Toujours est-il qu'on dirait que les éléments se déchainent comme pour les noyer, comme s'il ne fallait pas que la mission s'accomplisse. On pourrait presque dire, puisque la lumière n'est pas avec eux, alors les ténèbres peuvent s'en donner à cœur joie. Il y a le grand vent et l'agitation de la mer.
Mais curieusement ce n'est pas cela qui leur fait peur, c'est Jésus qui arrive en marchant sur ces éléments déchaînés. Et la réponse "c'est moi", la même que l'on aura et au jardin des oliviers, et surtout dans le cénacle.
Jésus monte -t-il ou pas? Dans les synoptiques, il monte, là, ce n'est pas certain, parce que les ténèbres ont été vaincues, le calme est revenu, et la rive est là. Je dois dire que j'aime bien cette idée où je verrais presque Jésus le premier à terre tirant sur la barque pour la faire accoster, avec les disciples à l'intérieur. Ils sont comme tractés par Jésus, le Maître. Peut-être faut-il essayer de trouver des harmoniques avec Simon-Pierre, qui remonte dans la barque après la pêche des cent cinquante-trois poissons, au petit matin, et qui deviendra le Berger.
Un disciple raconte.
Ce jour-là, il avait donné à manger à environ cinq mille hommes, et il y avait eu beaucoup de restes, surtout du pain. Bien entendu le poisson lui avait été entièrement mangé. On avait douze corbeilles remplies de pain. Les corbeilles elles étaient pour nous. Mais quelle surabondance.
La foule, elle, aurait bien voulu le prendre pour en faire un roi, leur roi, seulement lui, pendant que nous nous occupions de rassembler les morceaux, il avait disparu dans la montagne. Il a laissé tout le monde sur sa faim si j'ose dire, et pourtant nous étions rassasiés.

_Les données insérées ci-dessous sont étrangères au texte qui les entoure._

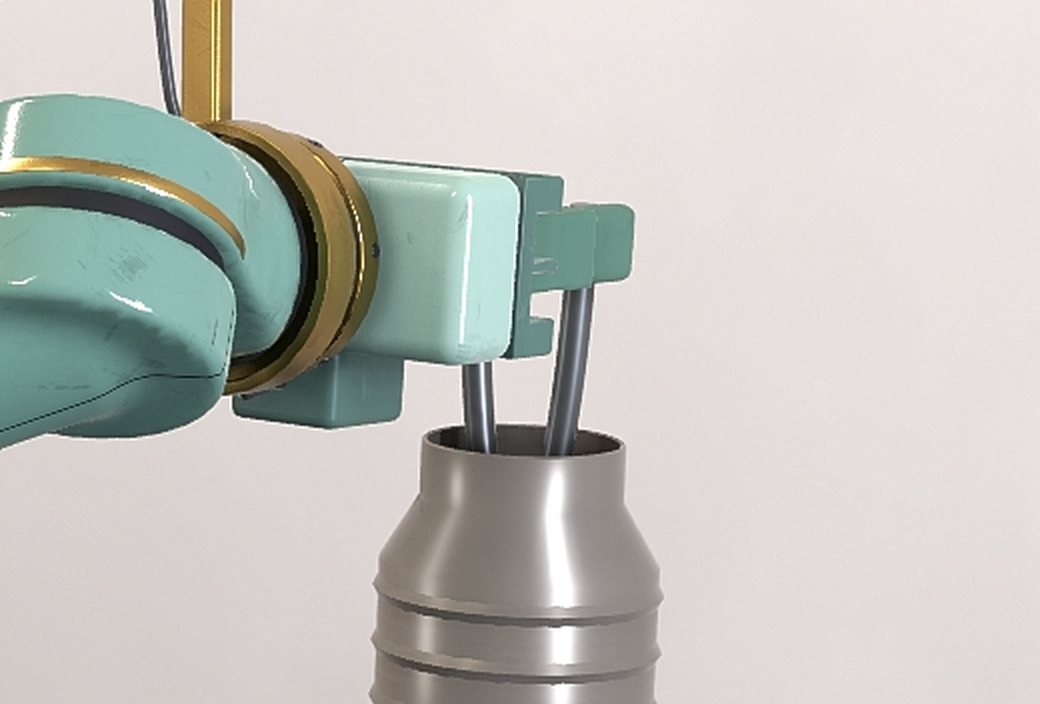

Nous les disciples, nous ne savions pas trop que faire; la nuit était venue. Nous avons pensé qu'il trouverait bien un moyen de nous retrouver et nous avons pris notre barque pour retourner à Capharnaüm. Enfin, par la terre ce n'est pas si loin. Mais on ne lui a pas demandé s'il voulait qu'on l'attende. On avait envie de souffler un peu, de nous retrouver à la maison.
Seulement pendant la nuit la tempête s'est levée, la mer s'est agitée, et nous ne savions plus du tout où nous allions. On se demandait même si ce n'était pas comme une punition, parce qu'on l'avait laissé tout seul. Le bateau se remplissait d'eau, et nous ramions, ramions, mais dans la nuit totale, nous étions complètement perdus - et pourtant ce coin là, nous le connaissons par cœur. Mais là nuit, c'est autre chose quand même.
Et là, tout d'un coup, nous avons vu une silhouette qui marchait sur l'eau, et nous étions dans l'effroi le plus total. Était-ce un fantôme, un esprit mauvais? La peur nous avait envahis. Mais non, c'était Jésus, notre maître, qui nous avait rejoints ainsi.
Lui, la lumière, il avait vaincu les ténèbres qui nous menaçaient et qui voulaient nous avaler. Il nous a dit "C'est moi, n'ayez pas peur", mais sa manière de dire cela, c'était comme si le très Haut parlait par sa bouche, c'était un Moi, rempli de puissance et de force. Et le calme était là; mais la barque tanguait toujours pas mal.
Nous pensions le prendre dans la barque avec nous, mais à notre grande surprise, la terre était là.
Et lui le premier a mis pied sur la terre ferme et c'est lui qui a tiré la barque sur le rivage. Puis nous sommes rentrés à la maison aux premières lueurs du jour.
Mais en nous il y avait bien cette question: qui est-il vraiment, lui qui est venu à notre aide, qui nous a fait arriver sur le rivage, qui nous a sauvés des eaux profondes; et qui a donné à manger avec trois fois rien à autant de monde?
Puis il est sorti et nous avec lui, et très vite il y a eu du monde, beaucoup de monde. De fait ils ne comprenaient pas comme Jésus avait fait son compte pour arriver là, et ce n'est pas nous qui allions leur dire ce que nous avons vécu cette nuit là. C'est notre secret.